Ceci étant dit, les membres du Tea Party – et du parti républicain – feront face dès cet automne à un challenge majeur. Les Américains sont de plus en plus opposés à des hausses d’impôts et à l’expansion effrénée des prérogatives du gouvernement fédéral. Mais ils ne sont libertariens pas, et certainement pas pour un refoulement massif du gouvernement fédéral. Même les individus se considérant eux-mêmes comme des membres Tea Party semblent, pour la plupart, refuser de toucher aux vaches sacrées que sont Medicare et Medicaid.
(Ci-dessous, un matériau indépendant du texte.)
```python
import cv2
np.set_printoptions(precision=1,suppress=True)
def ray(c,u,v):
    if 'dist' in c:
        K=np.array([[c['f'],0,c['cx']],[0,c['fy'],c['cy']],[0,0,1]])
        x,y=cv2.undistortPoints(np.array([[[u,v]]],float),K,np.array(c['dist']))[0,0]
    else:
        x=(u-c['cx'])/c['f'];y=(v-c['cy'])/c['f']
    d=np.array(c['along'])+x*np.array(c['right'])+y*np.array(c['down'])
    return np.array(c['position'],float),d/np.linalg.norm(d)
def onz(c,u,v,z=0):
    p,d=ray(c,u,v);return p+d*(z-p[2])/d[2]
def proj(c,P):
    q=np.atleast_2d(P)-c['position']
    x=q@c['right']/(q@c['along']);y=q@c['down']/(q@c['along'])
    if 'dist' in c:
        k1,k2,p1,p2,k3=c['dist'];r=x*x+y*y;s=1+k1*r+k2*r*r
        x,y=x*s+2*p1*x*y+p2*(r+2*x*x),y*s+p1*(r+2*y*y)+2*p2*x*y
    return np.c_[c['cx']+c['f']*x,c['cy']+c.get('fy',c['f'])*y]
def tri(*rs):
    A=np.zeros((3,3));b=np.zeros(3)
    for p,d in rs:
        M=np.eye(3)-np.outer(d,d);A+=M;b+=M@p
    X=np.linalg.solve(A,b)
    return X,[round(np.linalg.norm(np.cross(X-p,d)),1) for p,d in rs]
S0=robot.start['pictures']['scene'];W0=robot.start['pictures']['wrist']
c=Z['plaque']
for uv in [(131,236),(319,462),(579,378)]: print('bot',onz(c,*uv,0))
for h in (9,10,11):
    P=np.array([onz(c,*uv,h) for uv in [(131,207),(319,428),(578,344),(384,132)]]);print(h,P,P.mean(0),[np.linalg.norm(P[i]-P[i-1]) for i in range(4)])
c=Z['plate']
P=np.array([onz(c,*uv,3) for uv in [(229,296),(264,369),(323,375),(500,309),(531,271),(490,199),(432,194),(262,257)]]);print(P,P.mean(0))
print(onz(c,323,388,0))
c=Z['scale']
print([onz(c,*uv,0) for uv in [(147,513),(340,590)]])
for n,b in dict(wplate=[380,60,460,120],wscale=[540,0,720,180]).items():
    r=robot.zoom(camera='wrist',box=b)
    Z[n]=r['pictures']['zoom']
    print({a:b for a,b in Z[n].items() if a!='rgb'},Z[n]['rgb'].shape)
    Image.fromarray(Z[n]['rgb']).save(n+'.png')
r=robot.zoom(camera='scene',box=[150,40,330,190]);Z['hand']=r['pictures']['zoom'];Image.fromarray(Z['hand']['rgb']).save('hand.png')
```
Rand Paul est bien tombé dans ce piège, quand il est venu à la télévision et qu’il a admis qu’il était profondément sceptique concernant les dispositions du Civil Rights Act de 1964 interdisant la discrimination dans les affaires privées au prétexte qu’elles constituent une interférence injustifiée de l’Etat dans le monde des affaires. Paul n’est pas raciste et en fait il dit être opposé à l’abrogation du Civil Rights Acts de 1964, mais c’est précisément sa position philosophique en faveur d’un rôle très limité du gouvernement qui posera problème à la fois pour la candidature et, le cas échéant, la gouvernance républicaine.

Les activistes et les candidats les plus hardis du Tea Party aspirent à davantage qu’un gouvernement très limité, ce qui n’est pas et ne peut en aucun cas constituer une philosophie réaliste de gouvernement. Simplement, d’un point de vue tactique, ça laisse beaucoup trop d’espace au Président Obama et aux démocrates pour contre-attaquer. Mais, à y regarder de plus près, les Américains ne sont pas libertariens l’ambition des républicains sous Newt Gingrich en 1995-96 de restreindre le champ d’action d’agences fédérales, tels que les départements du commerce et de l‘éducation, n’a jamais convaincu outre-mesure.

Des baisses d’impôt, oui ; obtenir des budgets équilibrés par la sous-traitance et la fin des gaspillages, oui. Le conservatisme fiscal bénéficie d’un soutien réel et profond en Amérique. Mais le libertarianisme philosophique, même s’il prône un rôle limité de l’Etat tant en politique intérieure que sur la scène extérieure, n’est tout simplement pas en phase avec la plupart des votants américains.

Par conséquent, les activistes du Tea Party auront besoin de trouver et façonner un conservatisme de gouvernement, responsable, qui prendrait en compte le conservatisme propre au peuple américain, mais aussi son aversion pour tout changement radical — qu’il vienne de droite ou de gauche.